Diversification Opportunities for Visa and Apple

-0.15
  Correlation Coefficient

Good diversification

The 3 months correlation between Visa and Apple is -0.15. Overlapping area represents the amount of risk that can be diversified away by holding Visa Class A and Apple Inc in the same portfolio, assuming nothing else is changed. The correlation between historical prices or returns on Apple Inc and Visa is a relative statistical measure of the degree to which these equity instruments tend to move together. The correlation coefficient measures the extent to which returns on Visa Class A are associated (or correlated) with Apple. Values of the correlation coefficient range from -1 to +1, where. The correlation of zero (0) is possible when the price movement of Apple Inc has no effect on the direction of Visa i.e., Visa and Apple go up and down completely randomly.

Pair Corralation between Visa and Apple

Taking into account the 90-day investment horizon Visa Class A is expected to under-perform the Apple. But the stock apears to be less risky and, when comparing its historical volatility, Visa Class A is 1.27 times less risky than Apple. The stock trades about -0.02 of its potential returns per unit of risk. The Apple Inc is currently generating about 0.01 of returns per unit of risk over similar time horizon. If you would invest  17,538  in Apple Inc on May 6, 2025 and sell it today you would lose (34.00) from holding Apple Inc or give up 0.19% of portfolio value over 90 days.
Time Period3 Months [change]
DirectionMoves Against 
StrengthInsignificant
Accuracy96.92%
ValuesDaily Returns

Visa Class A  vs.  Apple Inc

 Performance 
       Timeline  
Visa Class A 

Risk-Adjusted Performance

Very Weak

 
Weak
 
Strong
Over the last 90 days Visa Class A has generated negative risk-adjusted returns adding no value to investors with long positions. In spite of fairly stable basic indicators, Visa is not utilizing all of its potentials. The latest stock price fuss, may contribute to near-short-term losses for the sophisticated investors.
Apple Inc 

Risk-Adjusted Performance

Very Weak

 
Weak
 
Strong
Over the last 90 days Apple Inc has generated negative risk-adjusted returns adding no value to investors with long positions. In spite of comparatively stable fundamental indicators, Apple is not utilizing all of its potentials. The newest stock price uproar, may contribute to short-horizon losses for the private investors.

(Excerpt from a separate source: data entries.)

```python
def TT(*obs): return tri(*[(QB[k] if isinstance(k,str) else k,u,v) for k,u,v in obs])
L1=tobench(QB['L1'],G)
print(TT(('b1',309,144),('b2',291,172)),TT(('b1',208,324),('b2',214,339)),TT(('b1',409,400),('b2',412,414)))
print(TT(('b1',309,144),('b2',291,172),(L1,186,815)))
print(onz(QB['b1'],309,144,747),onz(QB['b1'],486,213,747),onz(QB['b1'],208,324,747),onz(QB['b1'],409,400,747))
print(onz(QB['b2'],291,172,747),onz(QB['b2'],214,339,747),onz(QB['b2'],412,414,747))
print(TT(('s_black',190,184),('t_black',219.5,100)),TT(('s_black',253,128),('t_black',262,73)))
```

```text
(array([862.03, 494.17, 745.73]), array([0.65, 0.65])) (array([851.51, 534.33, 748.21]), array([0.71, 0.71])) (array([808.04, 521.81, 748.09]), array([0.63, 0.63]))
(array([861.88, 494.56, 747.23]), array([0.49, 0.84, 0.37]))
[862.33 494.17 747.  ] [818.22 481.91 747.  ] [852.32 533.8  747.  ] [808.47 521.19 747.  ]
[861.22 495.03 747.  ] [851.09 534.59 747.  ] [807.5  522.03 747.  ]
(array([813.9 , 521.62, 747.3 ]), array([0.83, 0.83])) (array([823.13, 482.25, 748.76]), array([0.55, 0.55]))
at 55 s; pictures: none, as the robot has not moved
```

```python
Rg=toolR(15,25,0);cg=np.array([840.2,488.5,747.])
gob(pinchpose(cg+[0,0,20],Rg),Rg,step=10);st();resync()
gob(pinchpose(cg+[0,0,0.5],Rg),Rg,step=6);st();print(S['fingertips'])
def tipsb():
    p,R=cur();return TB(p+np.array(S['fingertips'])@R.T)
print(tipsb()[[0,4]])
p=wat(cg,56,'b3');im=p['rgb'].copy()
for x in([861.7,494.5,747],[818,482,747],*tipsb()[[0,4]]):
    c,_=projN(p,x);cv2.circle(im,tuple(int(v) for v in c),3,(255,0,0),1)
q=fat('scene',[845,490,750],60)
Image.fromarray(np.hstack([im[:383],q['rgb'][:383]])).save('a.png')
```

Visa and Apple Volatility Contrast

   Predicted Return Density   
       Returns  

Pair Trading with Visa and Apple

The main advantage of trading using opposite Visa and Apple positions is that it hedges away some unsystematic risk. Because of two separate transactions, even if Visa position performs unexpectedly, Apple can make up some of the losses. Pair trading also minimizes risk from directional movements in the market. For example, if an entire industry or sector drops because of unexpected headlines, the short position in Apple will offset losses from the drop in Apple's long position.
The idea behind Visa Class A and Apple Inc pairs trading is to make the combined position market-neutral, meaning the overall market's direction will not affect its win or loss (or potential downside or upside). This can be achieved by designing a pairs trade with two highly correlated stocks or equities that operate in a similar space or sector, making it possible to obtain profits through simple and relatively low-risk investment.
Check out your portfolio center.
Note that this page's information should be used as a complementary analysis to find the right mix of equity instruments to add to your existing portfolios or create a brand new portfolio. You can also try the Sign In To Macroaxis module to sign in to explore Macroaxis' wealth optimization platform and fintech modules.